Он задумал взять ствол 107-мм полевой пушки «Колокольчик» и наложить ее на новый лафет. Для начала. Но лафет сделать с небольшим запасом прочности, чтобы можно было сделать ствол длинной не 36, а 41–42 калибра. Несколько увеличенной прочности и с чуть большей зарядной каморой, чтобы разгонять 16,5-килограммовые снаряды до 730–750 м/с, против 650–670 м/с. То есть, на деле получить помесь 107-мм пушки М-60 и 122-мм гаубицы Д-30.
Зачем?
Чтоб было.
А если серьезно, то выпуск относительно дешевых колесных тягачей, открывал очень большие возможности для развития буксируемой артиллерии. В том числе и такой в какой-то мере универсальной, крайне полезной для народной милиции, которая в военных операциях будет преимущественно работать от обороны. То есть, обеспечивать устойчивость.
Да и эффективное противотанковое средство, которое, в случае чего сможет «лопать» практически все, что будет появляться на поле боя — тоже требовалось. На перспективу. Гонка АБТ вооружение времен Второй мировой войны наглядно показывала, как буквально за 2–3 года могли кардинально измениться очень многие виды вооружения. Иной раз до неузнаваемости. И, вместо того, чтобы аврально «тушить пожары», было бы неплохо «подстелить соломку» заранее.

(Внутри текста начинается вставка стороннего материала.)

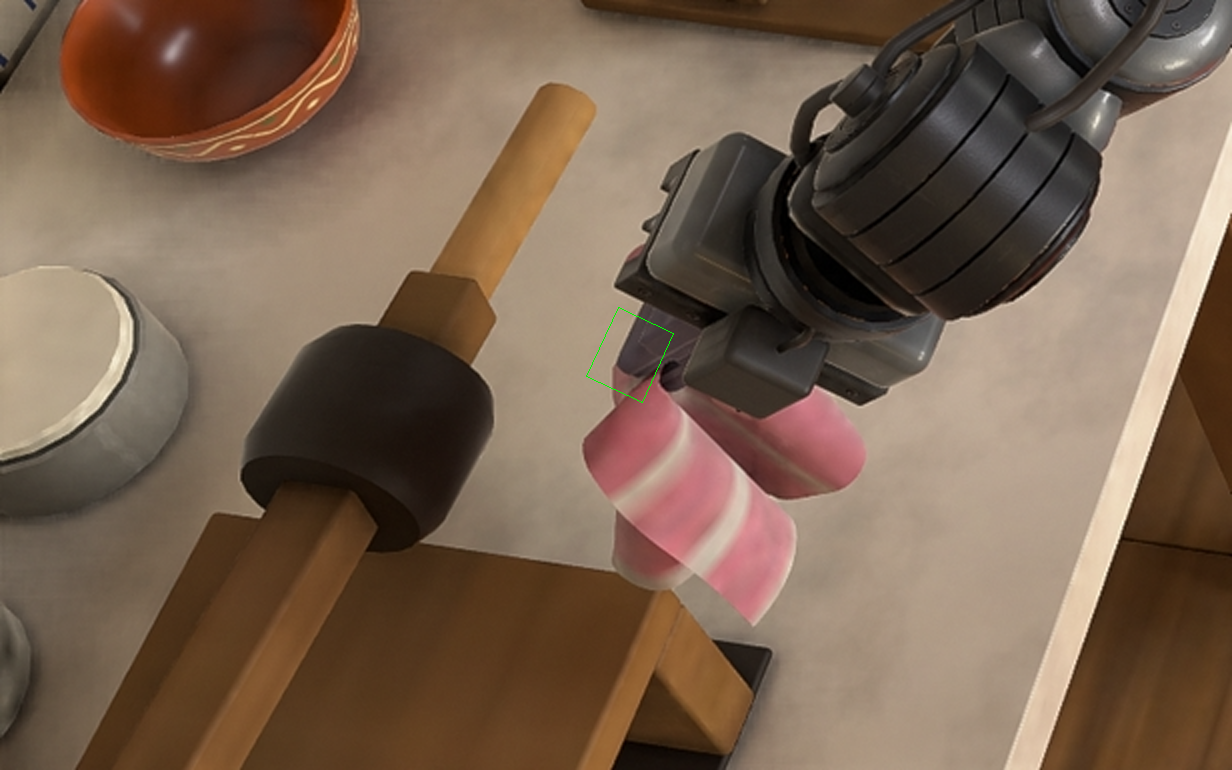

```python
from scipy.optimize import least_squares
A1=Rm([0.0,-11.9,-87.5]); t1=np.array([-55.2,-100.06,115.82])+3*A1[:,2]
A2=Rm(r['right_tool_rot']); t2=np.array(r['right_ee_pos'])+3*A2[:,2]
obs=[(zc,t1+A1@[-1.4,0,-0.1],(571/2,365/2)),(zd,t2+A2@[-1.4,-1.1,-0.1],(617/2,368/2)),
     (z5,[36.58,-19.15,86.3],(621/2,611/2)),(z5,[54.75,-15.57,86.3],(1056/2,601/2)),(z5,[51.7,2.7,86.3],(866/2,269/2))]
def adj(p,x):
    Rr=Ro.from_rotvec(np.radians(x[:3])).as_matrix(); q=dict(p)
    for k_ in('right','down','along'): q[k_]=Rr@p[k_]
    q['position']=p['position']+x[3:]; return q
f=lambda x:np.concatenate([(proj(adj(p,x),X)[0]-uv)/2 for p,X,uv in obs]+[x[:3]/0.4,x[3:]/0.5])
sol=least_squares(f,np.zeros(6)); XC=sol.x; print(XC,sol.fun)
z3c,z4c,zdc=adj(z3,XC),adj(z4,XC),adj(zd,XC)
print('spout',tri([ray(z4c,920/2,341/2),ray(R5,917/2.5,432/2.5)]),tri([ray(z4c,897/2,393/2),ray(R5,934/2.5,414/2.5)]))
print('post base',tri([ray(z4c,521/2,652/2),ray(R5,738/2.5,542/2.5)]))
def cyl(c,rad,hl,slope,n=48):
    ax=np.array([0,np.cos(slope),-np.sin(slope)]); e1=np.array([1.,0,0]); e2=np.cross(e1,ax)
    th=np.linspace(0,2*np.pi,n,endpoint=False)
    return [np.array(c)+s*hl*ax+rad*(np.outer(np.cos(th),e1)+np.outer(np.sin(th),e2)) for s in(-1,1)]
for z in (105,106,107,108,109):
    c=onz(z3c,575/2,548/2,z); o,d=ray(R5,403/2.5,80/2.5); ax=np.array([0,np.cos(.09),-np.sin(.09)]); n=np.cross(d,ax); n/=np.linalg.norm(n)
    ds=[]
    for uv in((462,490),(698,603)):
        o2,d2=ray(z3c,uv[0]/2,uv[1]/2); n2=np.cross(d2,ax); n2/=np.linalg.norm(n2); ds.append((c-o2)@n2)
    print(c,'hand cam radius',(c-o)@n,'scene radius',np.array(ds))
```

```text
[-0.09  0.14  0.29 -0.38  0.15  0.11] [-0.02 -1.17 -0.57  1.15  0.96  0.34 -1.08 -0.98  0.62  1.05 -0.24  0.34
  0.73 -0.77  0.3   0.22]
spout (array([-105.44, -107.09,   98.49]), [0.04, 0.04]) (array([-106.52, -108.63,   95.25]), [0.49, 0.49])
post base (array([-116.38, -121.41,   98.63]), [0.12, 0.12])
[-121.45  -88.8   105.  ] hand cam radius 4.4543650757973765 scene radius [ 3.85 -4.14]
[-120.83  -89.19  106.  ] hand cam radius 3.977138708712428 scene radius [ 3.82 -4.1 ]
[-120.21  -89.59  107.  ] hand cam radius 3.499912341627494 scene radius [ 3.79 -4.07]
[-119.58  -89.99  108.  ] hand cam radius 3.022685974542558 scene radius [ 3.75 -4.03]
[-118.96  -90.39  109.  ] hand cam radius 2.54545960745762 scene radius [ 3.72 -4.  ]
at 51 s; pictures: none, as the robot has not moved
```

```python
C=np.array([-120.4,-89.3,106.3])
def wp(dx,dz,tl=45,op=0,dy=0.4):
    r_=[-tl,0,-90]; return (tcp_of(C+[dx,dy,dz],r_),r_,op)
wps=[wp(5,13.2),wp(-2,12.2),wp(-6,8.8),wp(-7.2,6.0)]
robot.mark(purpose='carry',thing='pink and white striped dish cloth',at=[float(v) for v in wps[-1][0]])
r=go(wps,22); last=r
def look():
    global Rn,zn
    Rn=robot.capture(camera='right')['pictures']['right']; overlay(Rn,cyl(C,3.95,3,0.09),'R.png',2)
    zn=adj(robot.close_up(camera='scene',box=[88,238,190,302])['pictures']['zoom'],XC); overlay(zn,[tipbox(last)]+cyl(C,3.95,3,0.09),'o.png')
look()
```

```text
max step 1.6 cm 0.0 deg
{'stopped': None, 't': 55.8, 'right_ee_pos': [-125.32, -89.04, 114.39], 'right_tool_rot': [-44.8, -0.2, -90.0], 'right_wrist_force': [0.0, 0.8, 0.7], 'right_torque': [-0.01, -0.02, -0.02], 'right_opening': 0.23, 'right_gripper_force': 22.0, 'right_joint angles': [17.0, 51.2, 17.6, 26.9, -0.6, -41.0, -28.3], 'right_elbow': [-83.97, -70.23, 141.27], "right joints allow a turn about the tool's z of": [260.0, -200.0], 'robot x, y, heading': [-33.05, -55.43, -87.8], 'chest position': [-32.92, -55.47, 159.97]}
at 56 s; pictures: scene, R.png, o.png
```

И это, не говоря о том, что такое орудие было бы очень приличным просто как гаубица или пушка. С досягаемость даже больше чем у Д-30, хорошей скорострельностью и вполне действенным снарядом.
Почему не 122-мм калибр?
Потому что для буксируемой артиллерии он был как патент королевских мушкетеров, который, как известно, слишком значим для Атоса, но совершенно не имеет смысла для графа де ля Фер. То есть, уже не так удобен, как 4 дюйма[9], но еще не так действенен, как 6. Поэтому 122-мм калибр Фрунзе рассматривал только либо как формат легких полевых мортир, либо для самоходных систем.